Nuestro corazón es como la nave del Evangelio. En él llevamos rostros, experiencias, deseos y sobre todo al Señor. Muchas veces nuestro corazón es invitado a “cruzar a la otra orilla” (Mc 4, 35). El Señor como a los discípulos nos invita a cruzar el corazón; a cambiarlo de lugar; a ponerlo en marcha del encuentro con los demás y con Dios. La fe en el Señor nos mueve a “remar mar adentro” (Lc. 5, 4). Nos invita a meternos en la profundidad del amor de Dios. Sin embargo, esa barca que es nuestro corazón será agitada por las tempestades revestidas del pecado, el mundo, la carne y el Maligno. Ya lo decía el autor del libro del Eclesiástico: “hijo si te decides seguir al Señor, prepárate para la prueba” (Sirácide. 2, 1).
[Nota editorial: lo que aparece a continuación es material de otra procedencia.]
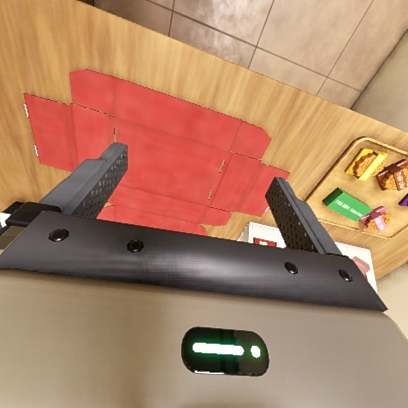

El Señor nos invita a confiar en su poder a pesar de la fuerza de las olas, de la tempestad y la despiadada lluvia.
El Señor nos da prueba de su fidelidad. Bastaría con ver la vida de Job en la primera lectura. Job enfrentaba una tormenta real en su vida. Había perdido a sus hijos, sus pertenencias, y todo aquello por lo que trabajó toda su vida. Lo más chocante de su vida es que Job no hizo nada malo, fue un hombre justo. Sus amigos y su esposa lo invitaban a maldecir al Señor o aceptar el mal que había realizado. Pero Job tenía su corazón en las manos de Yahvé, Dios. El mismo Señor le consuela y le muestra que su omnipotencia no puede ser superado por la tempestad: “hasta aquí llegarás y no pasarás, aquí se romperá la arrogancia de tus olas” (Job 38, 11).
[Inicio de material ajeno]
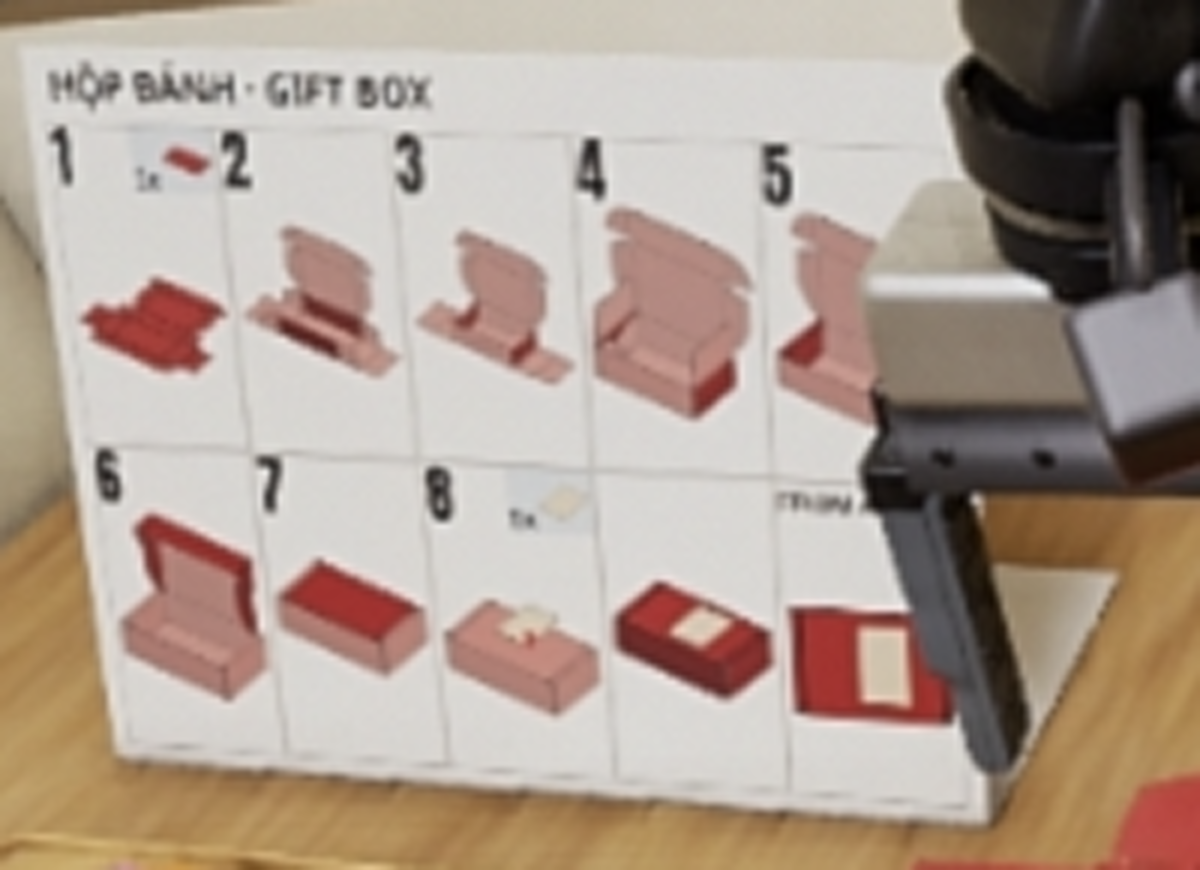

Quien navega con Cristo no esta a la deriva del naufragio de la vida. Es la promesa que el mismo Jesús hizo a la Iglesia. La Iglesia es la barca de Pedro que ha sido navegada por 21 siglos. Ha tenido que pasar por varias tempestades y dificultades, pero no ha perecido porque Cristo va en ella y la protege. El papa emérito Benedicto XVI en su última Audiencia General celebrada en San Pedro se lo recordaba a los fieles de la diócesis de Roma: “me he sentido como San Pedro con los apóstoles en la barca en el lago de Galilea: el Señor nos ha dado muchos días de sol y de brisa suave, días en los que la pesca ha sido abundante; ha habido también momentos en los que las aguas se agitaban y el viento era contrario, como en toda la historia de la Iglesia, y el Señor parecía dormir. Pero siempre supe que en esa barca estaba el Señor y siempre he sabido que la barca de la Iglesia no es mía, no es nuestra, sino que es suya. Y el Señor no deja que se hunda; es Él quien la conduce, ciertamente también a través de los hombres que ha elegido, pues así lo ha querido” (Benedicto XVI, Audiencia General, 27 de febrero de 2013).
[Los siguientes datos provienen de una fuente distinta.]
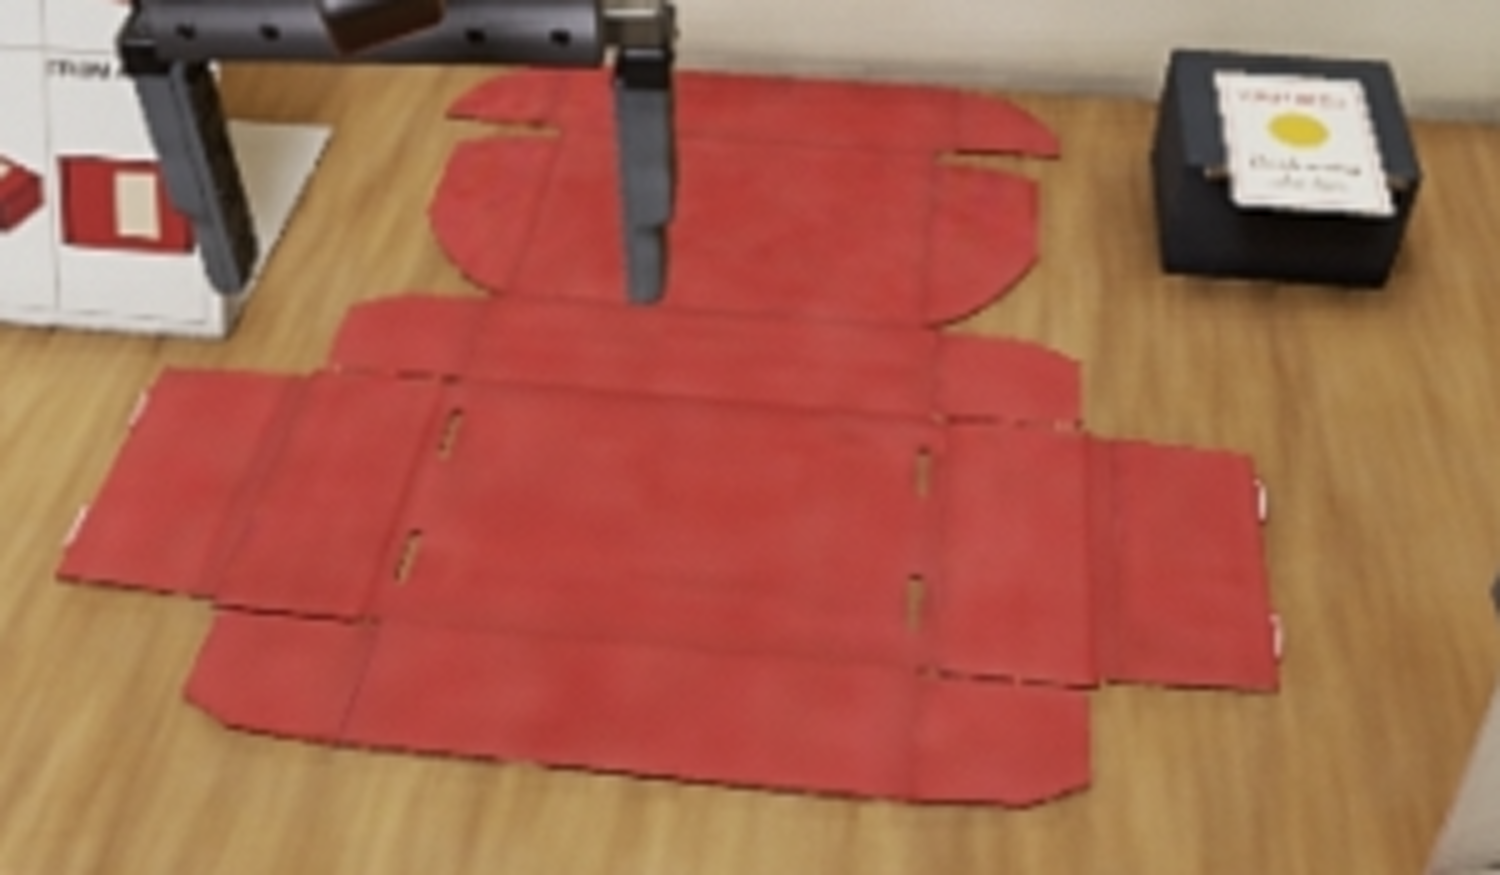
Es tiempo de poner el timón de nuestra vida, de nuestro corazón y de nuestro futuro en Jesucristo. Para llegar a la orilla de la santidad debemos entrar en la barca de la Iglesia junto al mejor marinero. Dejar atrás la orilla que estamos acostumbrados para empezar la aventura de la fe. Cuando decidimos salir de la orilla el Señor nos dice como a los discípulos: duc in altum; navega a lo profundo. Ve tras la barca de la Iglesia, allí encontrarás a Cristo, con Pedro a su cargo. Lancémonos a la aventura de la fe y seremos testigos de la fuerza de Dios. Que María estrella del Mar nos ilumine para navegar al encuentro de Cristo.